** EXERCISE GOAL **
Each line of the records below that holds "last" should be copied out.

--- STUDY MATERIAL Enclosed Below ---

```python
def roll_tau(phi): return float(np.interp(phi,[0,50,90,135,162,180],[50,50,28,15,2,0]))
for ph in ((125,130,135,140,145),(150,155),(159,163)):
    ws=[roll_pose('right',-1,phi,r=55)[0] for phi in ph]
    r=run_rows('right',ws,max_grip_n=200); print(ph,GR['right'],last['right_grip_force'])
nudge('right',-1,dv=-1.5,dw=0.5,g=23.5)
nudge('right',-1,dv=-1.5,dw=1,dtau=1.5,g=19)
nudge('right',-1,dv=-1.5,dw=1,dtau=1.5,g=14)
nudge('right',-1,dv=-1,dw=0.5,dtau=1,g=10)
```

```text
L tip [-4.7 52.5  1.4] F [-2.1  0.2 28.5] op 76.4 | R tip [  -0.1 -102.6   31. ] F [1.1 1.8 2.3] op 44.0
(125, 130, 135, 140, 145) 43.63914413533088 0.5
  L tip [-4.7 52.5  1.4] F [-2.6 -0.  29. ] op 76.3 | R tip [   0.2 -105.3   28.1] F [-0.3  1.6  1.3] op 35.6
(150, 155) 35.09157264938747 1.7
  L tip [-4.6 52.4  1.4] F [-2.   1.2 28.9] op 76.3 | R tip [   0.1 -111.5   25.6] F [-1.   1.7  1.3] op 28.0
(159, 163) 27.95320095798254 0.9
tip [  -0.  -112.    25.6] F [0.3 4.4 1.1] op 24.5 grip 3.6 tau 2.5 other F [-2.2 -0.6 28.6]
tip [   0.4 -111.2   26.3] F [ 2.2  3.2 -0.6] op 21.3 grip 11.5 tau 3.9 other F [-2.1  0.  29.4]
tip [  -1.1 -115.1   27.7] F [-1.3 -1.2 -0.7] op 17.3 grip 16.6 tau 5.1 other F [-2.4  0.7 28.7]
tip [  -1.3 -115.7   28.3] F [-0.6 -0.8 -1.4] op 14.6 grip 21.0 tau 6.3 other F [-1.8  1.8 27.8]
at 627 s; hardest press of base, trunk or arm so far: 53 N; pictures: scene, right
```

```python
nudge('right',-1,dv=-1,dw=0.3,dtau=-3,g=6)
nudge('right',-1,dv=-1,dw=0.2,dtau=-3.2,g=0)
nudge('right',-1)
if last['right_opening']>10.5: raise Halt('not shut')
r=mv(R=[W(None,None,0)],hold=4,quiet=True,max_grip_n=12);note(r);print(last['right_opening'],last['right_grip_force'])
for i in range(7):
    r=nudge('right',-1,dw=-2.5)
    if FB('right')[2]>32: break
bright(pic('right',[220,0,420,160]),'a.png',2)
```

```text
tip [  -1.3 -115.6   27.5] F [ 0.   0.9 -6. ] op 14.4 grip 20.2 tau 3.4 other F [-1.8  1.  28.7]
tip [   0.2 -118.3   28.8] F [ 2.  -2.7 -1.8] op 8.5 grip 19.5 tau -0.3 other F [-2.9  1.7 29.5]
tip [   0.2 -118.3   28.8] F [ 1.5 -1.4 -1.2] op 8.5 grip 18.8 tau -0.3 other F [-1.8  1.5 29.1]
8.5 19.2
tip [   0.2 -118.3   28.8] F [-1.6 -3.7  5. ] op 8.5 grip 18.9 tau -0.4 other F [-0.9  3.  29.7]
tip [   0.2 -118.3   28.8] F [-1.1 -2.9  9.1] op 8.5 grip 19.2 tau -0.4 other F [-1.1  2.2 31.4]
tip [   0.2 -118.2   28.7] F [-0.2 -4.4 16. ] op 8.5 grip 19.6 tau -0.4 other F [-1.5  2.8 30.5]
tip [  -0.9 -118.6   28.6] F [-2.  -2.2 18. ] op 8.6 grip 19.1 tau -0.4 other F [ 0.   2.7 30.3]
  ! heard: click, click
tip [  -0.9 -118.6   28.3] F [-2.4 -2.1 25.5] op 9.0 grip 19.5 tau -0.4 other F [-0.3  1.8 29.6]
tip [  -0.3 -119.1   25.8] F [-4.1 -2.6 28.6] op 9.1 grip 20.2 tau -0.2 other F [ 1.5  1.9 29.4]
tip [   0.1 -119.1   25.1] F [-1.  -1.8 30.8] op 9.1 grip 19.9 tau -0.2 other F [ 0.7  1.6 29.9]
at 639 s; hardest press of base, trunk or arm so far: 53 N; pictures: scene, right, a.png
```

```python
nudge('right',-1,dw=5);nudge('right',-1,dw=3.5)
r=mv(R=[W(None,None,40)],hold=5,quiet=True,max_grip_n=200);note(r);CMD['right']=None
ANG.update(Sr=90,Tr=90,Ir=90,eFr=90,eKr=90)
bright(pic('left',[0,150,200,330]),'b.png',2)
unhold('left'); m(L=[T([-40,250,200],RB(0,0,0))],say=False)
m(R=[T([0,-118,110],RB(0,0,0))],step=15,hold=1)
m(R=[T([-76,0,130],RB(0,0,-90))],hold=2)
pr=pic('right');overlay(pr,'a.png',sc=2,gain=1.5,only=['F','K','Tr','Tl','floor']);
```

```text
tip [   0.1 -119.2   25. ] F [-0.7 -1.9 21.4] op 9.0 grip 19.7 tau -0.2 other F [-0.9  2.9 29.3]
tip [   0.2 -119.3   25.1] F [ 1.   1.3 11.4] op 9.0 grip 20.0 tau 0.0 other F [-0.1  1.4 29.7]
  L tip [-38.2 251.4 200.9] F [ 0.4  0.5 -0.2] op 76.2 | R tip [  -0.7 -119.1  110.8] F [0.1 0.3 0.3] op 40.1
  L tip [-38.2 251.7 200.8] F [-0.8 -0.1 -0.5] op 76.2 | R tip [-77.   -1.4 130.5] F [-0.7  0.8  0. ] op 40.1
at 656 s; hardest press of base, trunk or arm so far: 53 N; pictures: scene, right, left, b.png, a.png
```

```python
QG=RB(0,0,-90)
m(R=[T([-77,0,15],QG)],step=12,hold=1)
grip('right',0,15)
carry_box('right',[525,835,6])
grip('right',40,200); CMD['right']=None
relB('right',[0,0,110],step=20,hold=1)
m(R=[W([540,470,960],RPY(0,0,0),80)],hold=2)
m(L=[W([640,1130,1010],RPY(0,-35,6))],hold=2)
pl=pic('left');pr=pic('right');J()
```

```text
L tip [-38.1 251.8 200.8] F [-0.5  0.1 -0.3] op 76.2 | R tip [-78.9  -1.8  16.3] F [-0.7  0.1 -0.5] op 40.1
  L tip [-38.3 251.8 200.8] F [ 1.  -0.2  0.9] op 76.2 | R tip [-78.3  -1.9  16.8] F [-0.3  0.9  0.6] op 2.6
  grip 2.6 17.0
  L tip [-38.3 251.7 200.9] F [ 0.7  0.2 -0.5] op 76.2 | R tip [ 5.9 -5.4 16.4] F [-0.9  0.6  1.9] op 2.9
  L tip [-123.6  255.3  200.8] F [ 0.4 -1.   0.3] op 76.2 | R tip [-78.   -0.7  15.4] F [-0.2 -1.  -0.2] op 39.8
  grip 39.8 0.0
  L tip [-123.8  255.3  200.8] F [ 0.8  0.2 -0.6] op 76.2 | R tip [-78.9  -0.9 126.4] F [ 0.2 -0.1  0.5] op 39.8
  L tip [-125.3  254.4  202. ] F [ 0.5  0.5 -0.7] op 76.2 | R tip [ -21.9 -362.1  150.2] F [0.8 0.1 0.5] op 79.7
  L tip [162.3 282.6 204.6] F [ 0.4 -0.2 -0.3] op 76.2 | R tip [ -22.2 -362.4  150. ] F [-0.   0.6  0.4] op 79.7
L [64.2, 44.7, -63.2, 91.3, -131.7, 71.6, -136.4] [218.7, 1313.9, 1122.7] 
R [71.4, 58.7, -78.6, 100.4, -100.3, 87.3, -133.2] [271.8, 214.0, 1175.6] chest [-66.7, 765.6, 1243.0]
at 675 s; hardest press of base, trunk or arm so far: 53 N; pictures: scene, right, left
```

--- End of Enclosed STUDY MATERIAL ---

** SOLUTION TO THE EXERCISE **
    r=run_rows('right',ws,max_grip_n=200); print(ph,GR['right'],last['right_grip_force'])
if last['right_opening']>10.5: raise Halt('not shut')
r=mv(R=[W(None,None,0)],hold=4,quiet=True,max_grip_n=12);note(r);print(last['right_opening'],last['right_grip_force'])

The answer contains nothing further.